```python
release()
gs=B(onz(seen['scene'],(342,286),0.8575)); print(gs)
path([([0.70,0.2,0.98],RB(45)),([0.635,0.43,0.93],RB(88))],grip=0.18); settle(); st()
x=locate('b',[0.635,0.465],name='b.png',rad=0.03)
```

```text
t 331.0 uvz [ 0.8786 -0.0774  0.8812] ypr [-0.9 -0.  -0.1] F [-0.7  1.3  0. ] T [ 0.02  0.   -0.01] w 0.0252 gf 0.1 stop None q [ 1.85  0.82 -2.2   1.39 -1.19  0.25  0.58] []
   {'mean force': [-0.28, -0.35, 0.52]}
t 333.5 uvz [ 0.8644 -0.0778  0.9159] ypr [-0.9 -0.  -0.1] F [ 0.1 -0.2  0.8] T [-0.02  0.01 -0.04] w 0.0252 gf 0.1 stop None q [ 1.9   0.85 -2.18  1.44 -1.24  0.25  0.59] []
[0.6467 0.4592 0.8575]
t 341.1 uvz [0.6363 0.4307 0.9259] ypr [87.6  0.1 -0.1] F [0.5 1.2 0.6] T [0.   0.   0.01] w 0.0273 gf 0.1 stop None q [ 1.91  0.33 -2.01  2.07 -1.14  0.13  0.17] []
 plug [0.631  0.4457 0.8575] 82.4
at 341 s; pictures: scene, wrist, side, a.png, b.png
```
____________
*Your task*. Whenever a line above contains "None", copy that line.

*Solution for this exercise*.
t 331.0 uvz [ 0.8786 -0.0774  0.8812] ypr [-0.9 -0.  -0.1] F [-0.7  1.3  0. ] T [ 0.02  0.   -0.01] w 0.0252 gf 0.1 stop None q [ 1.85  0.82 -2.2   1.39 -1.19  0.25  0.58] []
t 333.5 uvz [ 0.8644 -0.0778  0.9159] ypr [-0.9 -0.  -0.1] F [ 0.1 -0.2  0.8] T [-0.02  0.01 -0.04] w 0.0252 gf 0.1 stop None q [ 1.9   0.85 -2.18  1.44 -1.24  0.25  0.59] []
t 341.1 uvz [0.6363 0.4307 0.9259] ypr [87.6  0.1 -0.1] F [0.5 1.2 0.6] T [0.   0.   0.01] w 0.0273 gf 0.1 stop None q [ 1.91  0.33 -2.01  2.07 -1.14  0.13  0.17] []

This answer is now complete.